12. Large Scale Transfer Learning applied to X-Ray based COVID-19 diagnostics

 

Jenia Jitsev, Mehdi Cherti

Blog post – Jenia Jitsev, Mehdi Cherti

 

Cross-Sectional Team Deep Learning residing at Juelich Supercomputing Center (JSC), Helmholtz Research Center Juelich (FZJ), Germany, deals with learning algorithms that are able to transfer or generalize well across different datasets, conditions and tasks in largely unsupervised, self-organized manner. Long term goal is to build generic cross-domain models that can be trained to handle and perform well on a very broad range of conditions and tasks, and do so continually, without ever stopping to learn if a new task, condition or dataset comes up that was not experienced before, which is also known as continual learning. Another focus is on large-scale pre-training, which uses supercomputers to enable training on very large datasets in a reasonable amount of time.

What is the data science project’s research question? In the project we attempt to devise large scale pre-training such that models pre-trained on large conventional datasets like ImageNet-1k, ImageNet-21k or large medical imaging datasets like CheXpert, MMC-CXR, PadChest or combinations of those can be used for fast and robust transfer to different smaller, specific medical imaging datasets. We envisage different network architectures and networks sizes during pre-training, as well as different schemes for pre-training – supervised or unsupervised, e.g. based on contrastive losses. As a use case for transfer, we take COVID-19 related X-Ray imaging datasets like COVIDx.

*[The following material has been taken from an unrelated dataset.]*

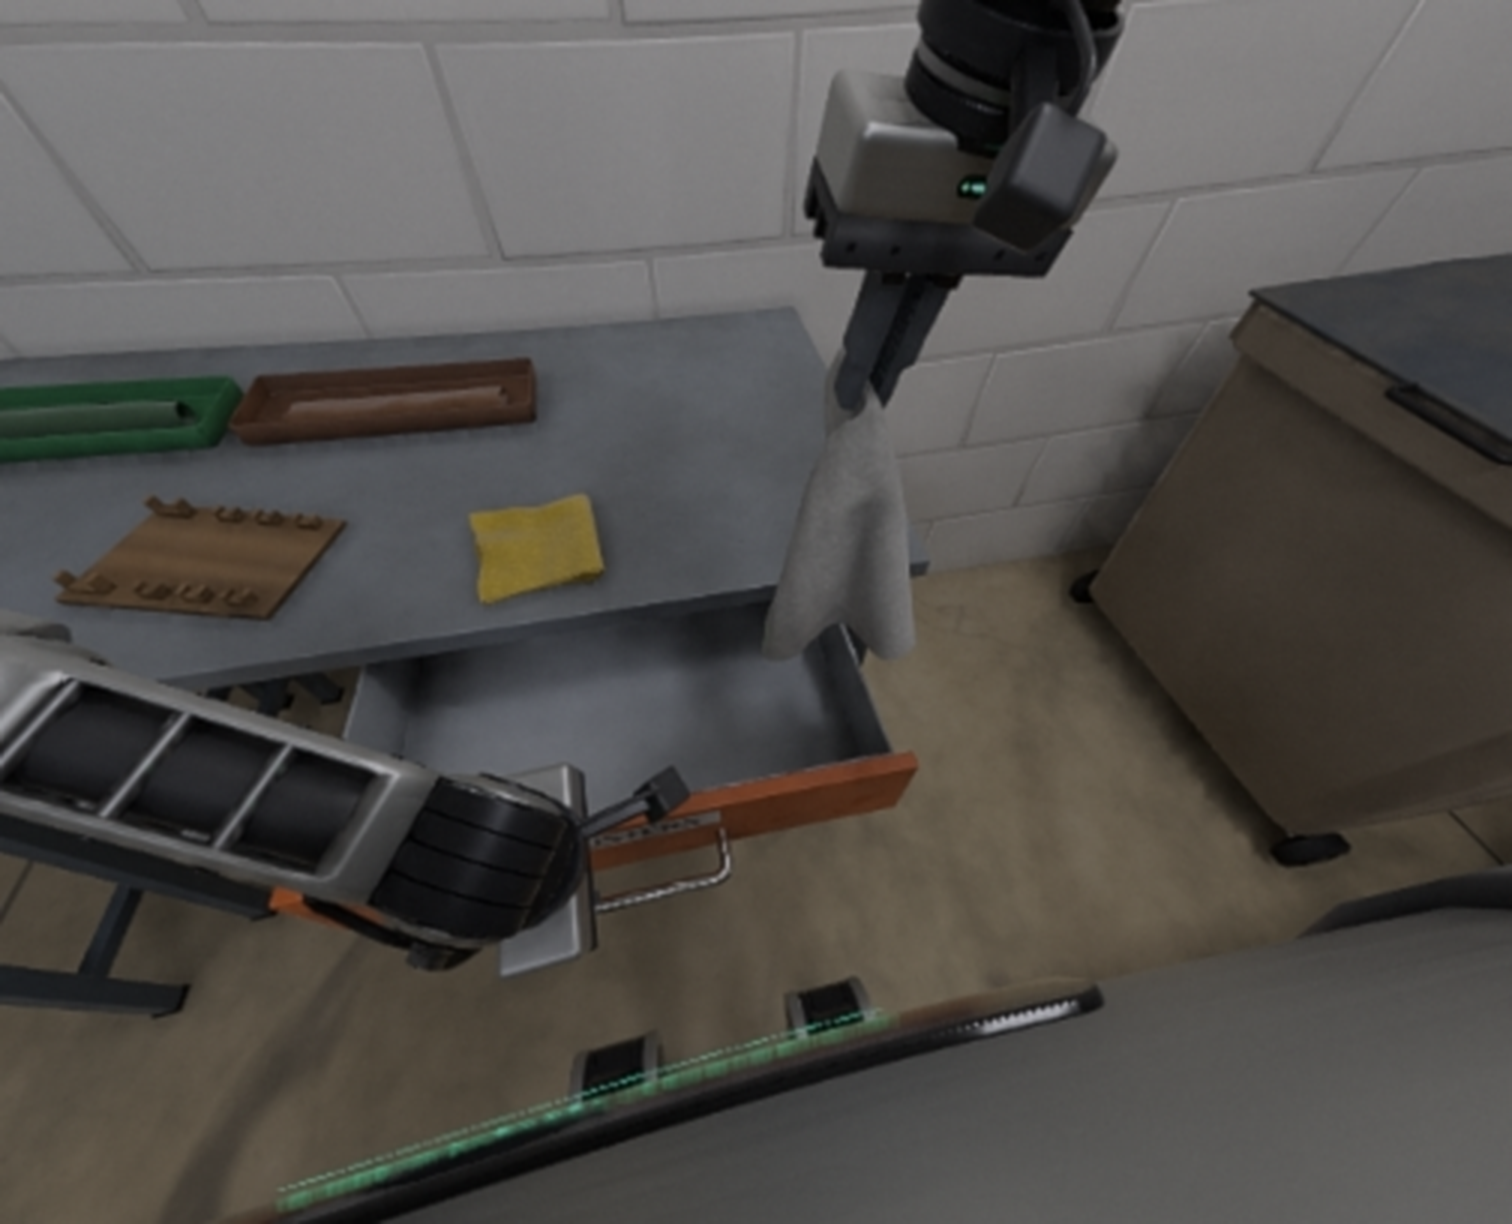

What data will be worked on? We work with publicly available large natural images datasets like ImageNet-1k and ImageNet-21k, and with publicly available large X-Ray medical images datasets like MIMIC-CXR, CheXpert, and PadChest.

What tasks will this project involve?  Project will involve setting up deep learning training and transfer routines which involves different network architectures, testing those with respect to their transfer performance on a target dataset shown after large-scale pre-training. This requires coding of respective training routines, running and evaluating distributed training of deep learning networks on a supercomputer (JUWELS Booster, ca. 3700 A100 GPUs)

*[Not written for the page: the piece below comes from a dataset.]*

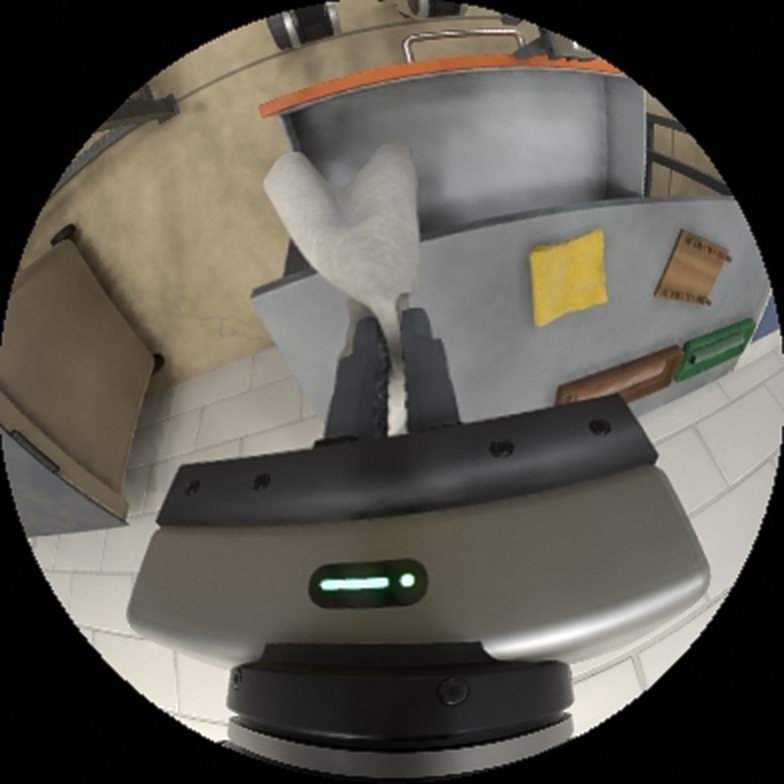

What makes this project interesting to work on? The project has at least two aspects that are of general value and interest for frontiers of deep learning research. One is the aspect of transfer learning, that is a general problem how models trained on a particular set of data can successfully cope with new datasets that may be much smaller than those used for previous learning, or pre-training, also benefiting from the knowledge acquired in large-scale pre-training phase, for instance by being able to adapt to new dataset very quickly in few-shot or even zero-shot manner. This is also related to general question of how to achieve strong generalization when learning from data, either in supervised or unsupervised fashion. The other aspect is that of training models in distributed fashion on a supercomputer, which helps to speed up experiments that otherwise would be too long to execute on a usual machine. Those aspects are of generic interest. Specific to this project in addition, there is a part involving handling different medical X-Ray image datasets, and even more specifically, datasets containing X-Ray lung images of COVID-19 patients like COVIDx.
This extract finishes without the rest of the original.